Due anni fa, l’8 maggio 2012, Maurizio Cevenini si toglieva la vita gettandosi dalla finestra del suo ufficio al settimo piano della torre della Regione Emilia-Romagna. Il personaggio Cevenini, per tutti a Bologna “il Cev”, era “mister preferenze” del Pd: alle primarie prendeva ventimila voti, che equivalgono a un quarto dei consensi del partito sotto le Due Torri e a poco meno di un terzo degli iscritti democratici in Emilia-Romagna. L’uomo Maurizio era una persona del popolo, estroverso e generoso, il “figlio del barbiere” diventato il “sindaco dello stadio” che stava per diventare sindaco della città; di una città simbolo della sinistra e del buon governo che ha avuto come sindaci gente come Giuseppe Dozza, Renato Zangheri e Renzo Imbeni.
Una responsabilità grande per un personaggio “nazional-popolare” come il Cev, che deteneva il record di celebrazione dei matrimoni in Comune, viaggiava su una Smart con i colori rossoblu e la scritta “forza Bologna”, faceva coppia in tivù col comico romagnolo Giuseppe Giacobazzi ed era seguito nelle sue iniziative pubbliche da un videoreporter chiamato “Silver aria fritta”. Una pressione e un peso enormi per un uomo iperattivo ma fragile come Maurizio. Lo stress ne causò probabilmente l’ischemia, lo portò prima al ricovero in ospedale poi alla dolorosissima rinuncia alla corsa da sindaco. “Il mio sogno di una vita che svanisce”, disse riaccomodandosi mestamente nel seggio di consigliere regionale che non era posto per lui e nel quale lui non si era mai trovato a proprio agio.
Maurizio era per tutti quelli che l’hanno conosciuto una persona semplice, allegra, buona e gentile.

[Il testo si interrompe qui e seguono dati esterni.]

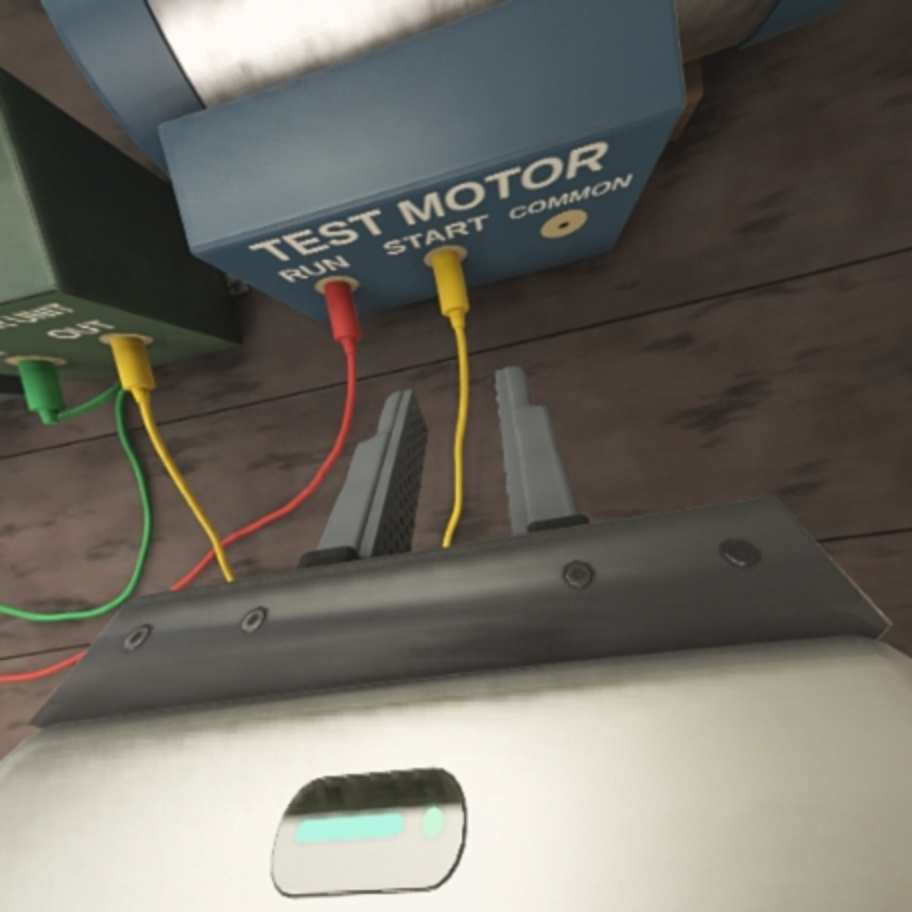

Per me era anche un amico. Avevamo pure lavorato assieme per alcuni anni, quando lui era presidente del Consiglio provinciale e io capo ufficio stampa della Provincia. Se c’era uno che pensavi non sarebbe mai potuto finire così, quello era lui. Come si fa a pensare che un personaggio apparentemente realizzato e così amato come Cevenini possa suicidarsi? E in quel modo, poi? C’era, evidentemente, l’aspetto umano di Maurizio e la dimensione pubblica del “Cev”. Tutti conoscevamo il “Cev” ma sapevamo poco di Maurizio.
Quella frattura nascosta tra il personaggio e la persona si acuì in modo drammatico dopo la rinuncia a diventare sindaco di Bologna. Forse Maurizio si era sentito inadeguato a ricoprire quel ruolo pubblico così “sacro” e impegnativo. Lui, il volto positivo e popolare del Pd, ma anche il politico sui generis, con i suoi limiti, più bravo affabulatore che rodato amministratore. Tanto che i dubbi sulla sua capacità di governare la città e guidare l’amministrazione c’erano stati, eccome, dentro il suo partito. E lui li aveva sentiti e c’era stato male. Così male da gettare infine la spugna.

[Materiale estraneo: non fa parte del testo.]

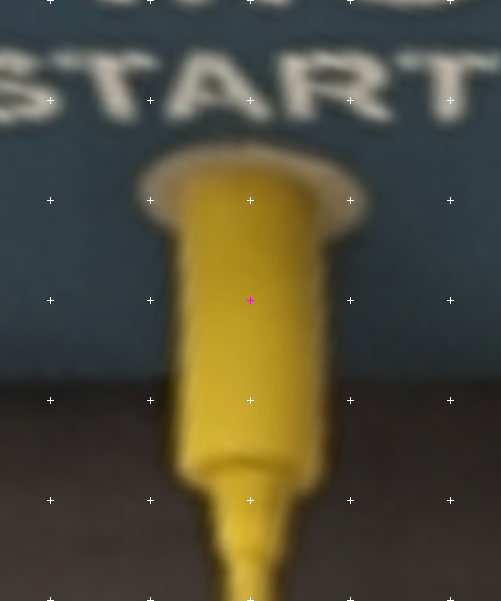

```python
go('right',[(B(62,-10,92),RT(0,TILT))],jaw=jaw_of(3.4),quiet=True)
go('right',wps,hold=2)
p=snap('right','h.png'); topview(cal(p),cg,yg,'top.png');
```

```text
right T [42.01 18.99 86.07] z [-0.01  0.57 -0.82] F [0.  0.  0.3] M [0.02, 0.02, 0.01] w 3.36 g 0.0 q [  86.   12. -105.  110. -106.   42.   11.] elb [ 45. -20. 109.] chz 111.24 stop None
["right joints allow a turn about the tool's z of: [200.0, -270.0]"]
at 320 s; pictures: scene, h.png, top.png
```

Dopo, per riprendersi, forse gli sarebbe bastato tornare a fare ciò che sapeva fare meglio: il presidente del Consiglio comunale, il recordman dei matrimoni e il “bravo presentatore”, come egli stesso qualche volta si era definito. Ma quello non glielo fecero più fare, né in Comune né in Regione. Ma può bastare questo a spiegare la sua scelta così drammatica ed estrema? Io credo di no. Credo che la ragione vera del perché anche uno come Maurizio decida di farla finita rimanga un mistero inesplorabile della psiche e dell’animo umano, in cui non mi arrischio di entrare. Un abisso che non si può spiegare con la logica, men che meno con la politica, che pure non è propriamente il luogo dei buoni sentimenti. Anche perchè, da politico, il “Cev” era comunque ben piazzato: consigliere regionale, consigliere comunale, in pole position per un seggio in Parlamento. Che per “il fiol dal barbir” non mi pare un brutto traguardo.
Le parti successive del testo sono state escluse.